Charter Hall Retail REIT is tapping the market for $275 million to shore up its balance sheet amid the coronavirus-related retail hit.
The institutional placement, led by JPMorgan and UBS, will provide Charter Hall with some room to manoeuvre as many retailers scramble to protect revenue and staff amid an ongoing national lockdown.
The group is seeking buyers for 94.8 million units at $2.75 each, according to terms sent to funds, in a deal that represented 20.3 per cent of its existing shares on issue.
Post-placement, the REIT's cash and undrawn debt facilities are forecast to increase to $407 million, while balance sheet gearing is expected to reduce to 22.6 per cent.
In addition to the $275 million institutional capital raising, Charter Hall also announced a $25 million unit purchase plan to shareholders in Australia and New Zealand.
The fresh funds will aim to provide financial flexibility for the Charter Hall-run retail fund which until now has sidestepped some of the impact of retail closures around the country.

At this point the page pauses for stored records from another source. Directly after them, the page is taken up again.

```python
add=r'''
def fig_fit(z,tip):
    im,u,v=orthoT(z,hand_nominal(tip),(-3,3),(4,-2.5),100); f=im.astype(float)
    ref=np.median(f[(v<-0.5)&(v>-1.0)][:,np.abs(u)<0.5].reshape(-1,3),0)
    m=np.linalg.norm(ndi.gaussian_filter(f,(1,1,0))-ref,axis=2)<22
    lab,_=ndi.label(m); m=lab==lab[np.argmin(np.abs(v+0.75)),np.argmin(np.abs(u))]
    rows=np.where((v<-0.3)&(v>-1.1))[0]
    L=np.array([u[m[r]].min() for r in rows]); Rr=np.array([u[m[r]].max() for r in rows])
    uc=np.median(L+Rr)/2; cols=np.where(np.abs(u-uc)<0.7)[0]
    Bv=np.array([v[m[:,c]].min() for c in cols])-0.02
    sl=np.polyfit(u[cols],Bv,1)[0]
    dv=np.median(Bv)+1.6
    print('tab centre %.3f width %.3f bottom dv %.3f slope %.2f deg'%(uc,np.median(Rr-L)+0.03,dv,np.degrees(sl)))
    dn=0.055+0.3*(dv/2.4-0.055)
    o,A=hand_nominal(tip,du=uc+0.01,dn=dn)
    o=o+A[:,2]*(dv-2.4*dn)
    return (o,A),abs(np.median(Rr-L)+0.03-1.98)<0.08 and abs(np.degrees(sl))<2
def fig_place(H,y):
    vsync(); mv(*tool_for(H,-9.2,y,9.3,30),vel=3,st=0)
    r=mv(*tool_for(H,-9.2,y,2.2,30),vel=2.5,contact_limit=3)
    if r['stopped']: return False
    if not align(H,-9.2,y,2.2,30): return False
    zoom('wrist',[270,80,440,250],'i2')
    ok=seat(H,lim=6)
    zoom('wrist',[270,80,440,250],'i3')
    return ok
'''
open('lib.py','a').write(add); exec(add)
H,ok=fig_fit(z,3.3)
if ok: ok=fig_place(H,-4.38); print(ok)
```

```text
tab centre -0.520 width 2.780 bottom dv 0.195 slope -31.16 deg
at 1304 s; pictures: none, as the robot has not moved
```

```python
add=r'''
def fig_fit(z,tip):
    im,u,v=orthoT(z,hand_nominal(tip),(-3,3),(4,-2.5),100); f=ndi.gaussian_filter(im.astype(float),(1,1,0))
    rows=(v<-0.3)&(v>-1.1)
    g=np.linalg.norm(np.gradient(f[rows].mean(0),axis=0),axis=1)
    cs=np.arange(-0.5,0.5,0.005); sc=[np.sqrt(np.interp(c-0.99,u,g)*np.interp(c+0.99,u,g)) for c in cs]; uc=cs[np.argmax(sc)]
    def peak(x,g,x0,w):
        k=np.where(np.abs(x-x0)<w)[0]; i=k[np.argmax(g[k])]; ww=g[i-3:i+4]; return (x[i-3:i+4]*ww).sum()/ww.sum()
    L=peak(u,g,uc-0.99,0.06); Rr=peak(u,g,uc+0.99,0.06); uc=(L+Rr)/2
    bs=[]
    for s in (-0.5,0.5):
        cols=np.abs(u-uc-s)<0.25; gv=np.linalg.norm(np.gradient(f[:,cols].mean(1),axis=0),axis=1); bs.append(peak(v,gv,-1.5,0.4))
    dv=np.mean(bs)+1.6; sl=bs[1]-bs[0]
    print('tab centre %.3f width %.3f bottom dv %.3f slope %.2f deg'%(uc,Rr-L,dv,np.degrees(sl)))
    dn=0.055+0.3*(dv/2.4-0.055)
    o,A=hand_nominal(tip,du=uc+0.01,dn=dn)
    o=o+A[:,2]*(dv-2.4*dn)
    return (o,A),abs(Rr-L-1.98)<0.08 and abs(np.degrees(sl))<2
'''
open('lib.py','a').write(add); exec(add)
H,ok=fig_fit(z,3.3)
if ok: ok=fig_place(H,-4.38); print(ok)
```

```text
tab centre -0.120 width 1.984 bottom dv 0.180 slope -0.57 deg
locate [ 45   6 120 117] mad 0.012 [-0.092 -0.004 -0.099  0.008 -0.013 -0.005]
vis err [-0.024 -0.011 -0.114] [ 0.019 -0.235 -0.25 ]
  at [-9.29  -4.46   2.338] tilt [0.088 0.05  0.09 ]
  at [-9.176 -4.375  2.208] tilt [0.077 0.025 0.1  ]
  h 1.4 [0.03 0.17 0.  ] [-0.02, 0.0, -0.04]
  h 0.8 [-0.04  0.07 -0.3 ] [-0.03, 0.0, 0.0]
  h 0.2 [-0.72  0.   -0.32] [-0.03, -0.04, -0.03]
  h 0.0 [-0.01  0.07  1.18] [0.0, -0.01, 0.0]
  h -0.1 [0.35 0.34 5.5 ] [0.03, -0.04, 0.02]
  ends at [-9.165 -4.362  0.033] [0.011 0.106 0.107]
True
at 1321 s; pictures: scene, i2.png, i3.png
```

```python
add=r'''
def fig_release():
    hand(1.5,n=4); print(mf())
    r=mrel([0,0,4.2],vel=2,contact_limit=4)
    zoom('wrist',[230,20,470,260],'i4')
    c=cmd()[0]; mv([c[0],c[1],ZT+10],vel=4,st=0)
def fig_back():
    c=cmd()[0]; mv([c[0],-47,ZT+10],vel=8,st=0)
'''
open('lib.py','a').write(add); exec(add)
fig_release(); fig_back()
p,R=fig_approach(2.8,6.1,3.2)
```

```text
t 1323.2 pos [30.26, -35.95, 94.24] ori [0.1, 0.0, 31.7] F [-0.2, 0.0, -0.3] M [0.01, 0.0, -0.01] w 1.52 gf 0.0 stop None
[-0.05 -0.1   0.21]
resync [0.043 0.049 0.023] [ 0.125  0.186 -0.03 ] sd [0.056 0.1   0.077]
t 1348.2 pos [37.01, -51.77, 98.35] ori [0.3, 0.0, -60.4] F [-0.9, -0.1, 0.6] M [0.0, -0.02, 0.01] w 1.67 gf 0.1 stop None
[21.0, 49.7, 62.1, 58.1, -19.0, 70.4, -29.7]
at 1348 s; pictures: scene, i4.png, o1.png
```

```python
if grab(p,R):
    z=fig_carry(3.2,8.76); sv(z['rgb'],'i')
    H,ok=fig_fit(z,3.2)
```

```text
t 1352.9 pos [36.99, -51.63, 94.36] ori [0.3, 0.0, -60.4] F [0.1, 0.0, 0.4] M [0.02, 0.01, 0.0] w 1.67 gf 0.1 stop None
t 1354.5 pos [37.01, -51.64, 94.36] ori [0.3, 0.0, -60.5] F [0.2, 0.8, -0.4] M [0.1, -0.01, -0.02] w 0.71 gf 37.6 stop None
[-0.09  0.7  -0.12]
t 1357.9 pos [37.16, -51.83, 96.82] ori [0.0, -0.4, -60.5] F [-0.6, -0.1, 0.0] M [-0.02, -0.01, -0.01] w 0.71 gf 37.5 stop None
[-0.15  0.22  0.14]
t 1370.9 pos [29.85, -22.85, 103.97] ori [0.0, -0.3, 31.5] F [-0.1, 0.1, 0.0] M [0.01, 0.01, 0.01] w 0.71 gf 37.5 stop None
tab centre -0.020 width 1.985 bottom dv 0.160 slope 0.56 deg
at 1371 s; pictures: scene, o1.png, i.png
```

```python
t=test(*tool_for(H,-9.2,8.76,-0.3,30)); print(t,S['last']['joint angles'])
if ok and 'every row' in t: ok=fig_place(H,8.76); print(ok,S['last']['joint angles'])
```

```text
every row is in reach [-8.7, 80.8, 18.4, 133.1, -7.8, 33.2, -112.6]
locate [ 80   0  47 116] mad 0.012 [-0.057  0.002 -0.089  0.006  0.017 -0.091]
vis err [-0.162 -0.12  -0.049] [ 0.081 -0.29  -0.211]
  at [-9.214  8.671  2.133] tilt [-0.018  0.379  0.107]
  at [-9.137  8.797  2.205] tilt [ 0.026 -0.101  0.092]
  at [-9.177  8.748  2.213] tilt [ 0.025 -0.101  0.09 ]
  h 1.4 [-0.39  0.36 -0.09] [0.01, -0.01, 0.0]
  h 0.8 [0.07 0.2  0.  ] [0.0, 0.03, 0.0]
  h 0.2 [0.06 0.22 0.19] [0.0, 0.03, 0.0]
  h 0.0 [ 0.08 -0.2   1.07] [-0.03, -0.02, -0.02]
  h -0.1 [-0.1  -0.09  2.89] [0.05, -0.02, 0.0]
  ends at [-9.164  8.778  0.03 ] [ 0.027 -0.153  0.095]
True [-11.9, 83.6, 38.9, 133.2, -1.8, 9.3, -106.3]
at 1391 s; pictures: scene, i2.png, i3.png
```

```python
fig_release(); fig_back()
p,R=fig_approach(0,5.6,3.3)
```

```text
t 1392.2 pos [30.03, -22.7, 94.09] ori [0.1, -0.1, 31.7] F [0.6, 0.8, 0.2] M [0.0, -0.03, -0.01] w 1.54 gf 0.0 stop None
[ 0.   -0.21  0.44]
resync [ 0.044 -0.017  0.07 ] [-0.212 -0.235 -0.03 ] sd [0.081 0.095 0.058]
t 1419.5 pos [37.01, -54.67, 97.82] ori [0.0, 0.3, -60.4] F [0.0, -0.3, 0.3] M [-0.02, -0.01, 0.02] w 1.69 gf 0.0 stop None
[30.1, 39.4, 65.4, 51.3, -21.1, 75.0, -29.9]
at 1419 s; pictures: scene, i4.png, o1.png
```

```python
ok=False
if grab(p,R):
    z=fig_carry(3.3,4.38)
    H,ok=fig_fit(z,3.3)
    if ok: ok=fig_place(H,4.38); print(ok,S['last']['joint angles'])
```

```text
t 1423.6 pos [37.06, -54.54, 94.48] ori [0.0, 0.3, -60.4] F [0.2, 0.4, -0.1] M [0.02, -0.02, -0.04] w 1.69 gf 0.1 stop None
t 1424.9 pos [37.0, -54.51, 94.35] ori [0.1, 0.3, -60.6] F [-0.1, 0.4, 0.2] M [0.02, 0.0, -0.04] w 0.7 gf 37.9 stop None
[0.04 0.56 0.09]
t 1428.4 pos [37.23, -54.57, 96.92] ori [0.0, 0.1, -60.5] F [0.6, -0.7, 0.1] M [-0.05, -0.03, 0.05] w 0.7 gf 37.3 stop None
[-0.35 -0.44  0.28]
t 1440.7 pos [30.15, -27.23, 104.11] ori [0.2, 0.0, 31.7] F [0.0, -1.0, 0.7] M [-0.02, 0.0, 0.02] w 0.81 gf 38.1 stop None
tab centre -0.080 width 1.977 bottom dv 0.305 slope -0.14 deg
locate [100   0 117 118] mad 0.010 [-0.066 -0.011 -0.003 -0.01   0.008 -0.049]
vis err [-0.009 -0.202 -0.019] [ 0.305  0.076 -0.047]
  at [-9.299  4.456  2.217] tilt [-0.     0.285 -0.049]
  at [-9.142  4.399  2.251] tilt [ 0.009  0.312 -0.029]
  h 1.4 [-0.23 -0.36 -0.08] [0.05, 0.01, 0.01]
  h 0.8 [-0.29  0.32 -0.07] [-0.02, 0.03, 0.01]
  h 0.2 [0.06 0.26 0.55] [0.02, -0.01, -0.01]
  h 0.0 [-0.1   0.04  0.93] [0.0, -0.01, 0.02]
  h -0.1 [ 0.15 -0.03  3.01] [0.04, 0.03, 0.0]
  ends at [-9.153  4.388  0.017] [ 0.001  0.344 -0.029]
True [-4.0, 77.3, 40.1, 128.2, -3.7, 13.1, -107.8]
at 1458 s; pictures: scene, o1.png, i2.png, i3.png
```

To date, 87 per cent of the trust's anchor tenants remain open and trading, with sales performance of tenants significantly elevated during March due to panic buying, with performance returning to normal levels in April.
Major tenants include Woolworths, Coles, BP, Wesfarmers and Aldi, representing in excess of 51 per cent of the fund's rental income over March, with 60 per cent of the supermarkets currently paying turnover rent.
Just 7 per cent of the fund's monthly gross income was lost from tenants forced to close under government social distancing guidelines with Charter Hall stating tenants had been impacted by forced store closures.
Charter Hall said it would engage with impacted tenants to provide rental relief proportional to the reduction in trade.
The Charter Hall-run fund has been progressively selling off non-core smaller malls in regional locations and investing in bigger convenience centres in metro locations in recent times.
Late last year, Charter Hall Retail REIT bought a 20 per cent stake in a $281 million portfolio, comprising two suburban Sydney malls, originally owned by the Charter Hall Retail Partnership No. 6 Trust, which 80 per cent owned by global fund manager Mercer.
The fund also captured a 49 per cent interest in a portfolio of BP fuel and convenience retail properties and an Arnott's biscuit industrial facility in Sydney's western suburbs.
In addition to the $275 million institutional capital raising, Charter Hall also announced a $25 million unit purchase plan to shareholders in Australia and New Zealand.
Charter Hall Retail REIT went into a trading halt Monday morning.
In a similar move, Stockland secured $350 million in unsecured bank facilities following a sharp drop in yields amid growing recession fears.
The defensive move, to protect it during the current market disruption and into a recovery phase, followed its guidance withdrawal as uncertainty surrounds the impact of the virus ravaged property stocks.